I’m staring at the ring. Mouth open. The whole bar wavers as if I’m underwater as tears well up in my eyes.
Dominic gets down on one knee. “Will you marry me, Dakota? Will you be the one to love me and set me free?”
“This is crazy,” I whisper and glance from his hopeful face to where Maya and Chelsea have come up near the bar. They’re grinning like idiots and I realize that I am, too. I look back at Dominic without saying a word.
“You’re killing me here,” he says with a pained expression.
I laugh and the tears fall. “Yes. Yes, I’ll marry you.”
My sisters squeal as Dominic slides the ring onto my finger. He swoops me up in a giant hug and swings me around while everyone cheers and claps. “Were you able to get everything ready?” he asks Maya and Chelsea. I turn to him in confusion.
“Yep,” says Maya.
“It’s all out in the car.” Chelsea grins at me with her biggest older sister smile.
“What’s going on?” I ask.
“You didn’t make it to Vegas last time. I thought you’d want to go.” Dominic smiles at me, that wide, swoon-worthy smile that makes me shiver.
“Now?”
“Yep.
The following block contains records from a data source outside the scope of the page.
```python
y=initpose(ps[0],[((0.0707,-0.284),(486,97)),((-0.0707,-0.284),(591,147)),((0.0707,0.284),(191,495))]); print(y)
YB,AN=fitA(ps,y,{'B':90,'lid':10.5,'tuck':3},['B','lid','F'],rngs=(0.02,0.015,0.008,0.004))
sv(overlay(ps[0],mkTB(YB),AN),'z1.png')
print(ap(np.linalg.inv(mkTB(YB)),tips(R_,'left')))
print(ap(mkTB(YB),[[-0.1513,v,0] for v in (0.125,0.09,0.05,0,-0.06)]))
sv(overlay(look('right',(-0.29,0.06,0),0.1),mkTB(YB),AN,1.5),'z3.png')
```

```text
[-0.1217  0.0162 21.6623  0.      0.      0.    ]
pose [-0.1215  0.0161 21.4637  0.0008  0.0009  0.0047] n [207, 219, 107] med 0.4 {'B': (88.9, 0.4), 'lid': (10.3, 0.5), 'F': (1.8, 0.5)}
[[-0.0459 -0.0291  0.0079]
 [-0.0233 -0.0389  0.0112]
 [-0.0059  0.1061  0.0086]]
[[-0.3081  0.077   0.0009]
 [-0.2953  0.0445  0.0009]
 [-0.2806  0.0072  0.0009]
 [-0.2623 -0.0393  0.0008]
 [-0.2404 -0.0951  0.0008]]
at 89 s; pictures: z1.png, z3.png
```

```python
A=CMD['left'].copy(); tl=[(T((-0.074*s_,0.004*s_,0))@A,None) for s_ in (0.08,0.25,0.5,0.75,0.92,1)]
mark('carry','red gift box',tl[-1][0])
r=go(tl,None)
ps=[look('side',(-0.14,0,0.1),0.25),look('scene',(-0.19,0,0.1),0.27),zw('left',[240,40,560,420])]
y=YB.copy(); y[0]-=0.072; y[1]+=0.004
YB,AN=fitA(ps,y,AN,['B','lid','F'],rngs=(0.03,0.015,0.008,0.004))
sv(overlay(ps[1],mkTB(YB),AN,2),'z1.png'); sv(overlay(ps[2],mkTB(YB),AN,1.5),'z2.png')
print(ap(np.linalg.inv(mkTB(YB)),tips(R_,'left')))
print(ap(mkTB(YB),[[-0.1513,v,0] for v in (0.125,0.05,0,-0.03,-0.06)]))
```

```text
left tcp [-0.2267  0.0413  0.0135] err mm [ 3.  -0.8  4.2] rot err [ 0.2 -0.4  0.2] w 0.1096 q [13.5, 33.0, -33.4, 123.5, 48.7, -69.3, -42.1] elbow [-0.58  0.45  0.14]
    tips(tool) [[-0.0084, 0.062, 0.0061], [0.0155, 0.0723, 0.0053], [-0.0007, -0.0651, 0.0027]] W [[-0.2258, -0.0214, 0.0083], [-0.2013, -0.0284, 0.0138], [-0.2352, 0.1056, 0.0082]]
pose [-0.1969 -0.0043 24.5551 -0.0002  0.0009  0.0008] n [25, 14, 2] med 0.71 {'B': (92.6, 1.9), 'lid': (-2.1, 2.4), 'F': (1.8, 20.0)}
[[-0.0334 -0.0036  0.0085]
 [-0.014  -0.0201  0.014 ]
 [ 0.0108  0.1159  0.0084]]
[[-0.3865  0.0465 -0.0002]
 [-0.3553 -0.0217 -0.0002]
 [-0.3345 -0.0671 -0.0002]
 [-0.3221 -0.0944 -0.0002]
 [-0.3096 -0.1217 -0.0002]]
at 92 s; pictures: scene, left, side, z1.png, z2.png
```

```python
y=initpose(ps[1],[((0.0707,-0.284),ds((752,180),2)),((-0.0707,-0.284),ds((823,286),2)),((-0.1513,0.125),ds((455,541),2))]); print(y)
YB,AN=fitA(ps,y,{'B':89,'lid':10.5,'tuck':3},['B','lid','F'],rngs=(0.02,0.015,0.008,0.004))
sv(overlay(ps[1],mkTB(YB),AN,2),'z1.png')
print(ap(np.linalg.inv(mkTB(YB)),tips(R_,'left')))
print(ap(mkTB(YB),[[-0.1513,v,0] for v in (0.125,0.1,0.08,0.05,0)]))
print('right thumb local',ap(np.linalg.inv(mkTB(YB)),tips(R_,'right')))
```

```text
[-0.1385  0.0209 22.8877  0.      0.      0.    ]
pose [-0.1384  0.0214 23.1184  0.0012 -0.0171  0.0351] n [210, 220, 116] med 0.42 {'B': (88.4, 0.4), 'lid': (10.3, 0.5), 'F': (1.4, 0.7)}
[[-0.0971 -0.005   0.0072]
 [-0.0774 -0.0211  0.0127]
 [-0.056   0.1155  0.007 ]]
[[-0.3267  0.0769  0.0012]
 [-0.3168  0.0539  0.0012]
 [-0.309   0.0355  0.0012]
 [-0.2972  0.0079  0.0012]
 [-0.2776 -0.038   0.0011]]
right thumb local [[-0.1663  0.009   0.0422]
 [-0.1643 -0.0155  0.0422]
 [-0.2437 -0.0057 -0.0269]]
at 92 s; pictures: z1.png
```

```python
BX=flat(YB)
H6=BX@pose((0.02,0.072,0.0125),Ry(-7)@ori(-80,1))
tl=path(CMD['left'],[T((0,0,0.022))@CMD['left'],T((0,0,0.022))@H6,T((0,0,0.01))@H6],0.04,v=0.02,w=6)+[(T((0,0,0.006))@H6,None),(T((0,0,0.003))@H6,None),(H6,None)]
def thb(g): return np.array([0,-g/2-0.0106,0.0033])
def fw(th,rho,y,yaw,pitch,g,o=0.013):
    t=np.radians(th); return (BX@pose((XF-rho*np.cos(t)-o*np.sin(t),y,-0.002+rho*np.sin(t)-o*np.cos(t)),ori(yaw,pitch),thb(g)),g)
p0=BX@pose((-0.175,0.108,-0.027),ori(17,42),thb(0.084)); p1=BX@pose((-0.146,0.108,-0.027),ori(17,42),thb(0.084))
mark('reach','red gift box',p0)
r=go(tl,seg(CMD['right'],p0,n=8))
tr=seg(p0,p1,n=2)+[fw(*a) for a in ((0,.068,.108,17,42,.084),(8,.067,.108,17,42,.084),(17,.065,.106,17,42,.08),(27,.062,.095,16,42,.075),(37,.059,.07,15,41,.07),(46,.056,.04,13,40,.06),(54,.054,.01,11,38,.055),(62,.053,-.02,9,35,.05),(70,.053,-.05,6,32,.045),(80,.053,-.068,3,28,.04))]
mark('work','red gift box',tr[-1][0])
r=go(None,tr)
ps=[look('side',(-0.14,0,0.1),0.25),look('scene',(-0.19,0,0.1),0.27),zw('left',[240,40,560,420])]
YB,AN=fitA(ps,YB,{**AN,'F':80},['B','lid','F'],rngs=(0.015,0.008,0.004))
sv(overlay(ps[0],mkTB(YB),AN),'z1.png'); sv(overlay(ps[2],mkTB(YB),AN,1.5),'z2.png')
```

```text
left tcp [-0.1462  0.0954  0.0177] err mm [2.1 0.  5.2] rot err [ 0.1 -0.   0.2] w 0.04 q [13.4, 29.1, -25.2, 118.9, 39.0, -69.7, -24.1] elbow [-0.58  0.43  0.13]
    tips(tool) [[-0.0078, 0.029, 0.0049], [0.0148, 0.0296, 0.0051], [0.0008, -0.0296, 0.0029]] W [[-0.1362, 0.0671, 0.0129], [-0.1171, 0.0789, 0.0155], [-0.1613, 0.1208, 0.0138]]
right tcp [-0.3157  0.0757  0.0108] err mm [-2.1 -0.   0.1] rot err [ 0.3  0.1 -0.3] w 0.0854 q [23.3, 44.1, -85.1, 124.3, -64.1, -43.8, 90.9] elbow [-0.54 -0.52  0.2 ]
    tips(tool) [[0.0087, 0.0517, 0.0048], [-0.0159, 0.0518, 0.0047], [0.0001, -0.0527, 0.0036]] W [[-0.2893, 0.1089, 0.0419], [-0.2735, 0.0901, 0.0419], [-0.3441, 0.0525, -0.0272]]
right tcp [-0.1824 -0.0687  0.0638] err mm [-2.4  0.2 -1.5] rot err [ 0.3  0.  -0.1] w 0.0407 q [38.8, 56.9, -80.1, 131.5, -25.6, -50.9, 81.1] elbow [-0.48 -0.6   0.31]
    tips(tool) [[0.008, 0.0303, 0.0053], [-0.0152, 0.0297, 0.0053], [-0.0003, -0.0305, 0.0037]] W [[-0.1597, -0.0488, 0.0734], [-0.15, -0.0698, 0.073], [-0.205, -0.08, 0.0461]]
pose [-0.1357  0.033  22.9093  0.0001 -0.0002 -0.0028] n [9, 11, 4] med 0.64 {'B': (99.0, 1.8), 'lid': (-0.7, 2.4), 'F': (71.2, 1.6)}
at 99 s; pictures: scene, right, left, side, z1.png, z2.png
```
Want to get married?”
“In Vegas?” I’m smiling. “Now?”
“As soon as we get there.”
“This is crazy.” I look at my sisters who are beaming at me. And then I look at Dominic and my heart melts and my soul starts flying.
“So is that a yes?” The look on his face tells me that he knows it is.
“Take me to Vegas, baby.”
I holler at Big Jake. Tell him I quit. He just shrugs and lumbers his big ass behind the bar and starts taking orders. I hug my sisters and can’t decide if I want to thank them for keeping it a secret or yell at them. In the end, I just squeeze them tight.
“Is this right?” I ask them as we huddle in our London sister clump.
“Do you even have to ask?” Chelsea smiles down at me.
I smile and shrug. “I just need to hear you say it.”
“I’ve never seen anything more right in the world. Go. Be with the man you love. Marry him and live your crazy life.”
Maya’s nodding her agreement, tears sliding down her cheeks. I hug them both one last time before tucking myself back into Dominic’s arms. He leads me outside where there’s a car waiting with our bags packed and filling the trunk. He kisses me, slow and sweet, filled with need and longing.
“Thanks for being my happily ever after,” he whispers and kisses my forehead.
I look up at him, my heart swollen with a love so strong it hurts. “Thank you for being my everything.”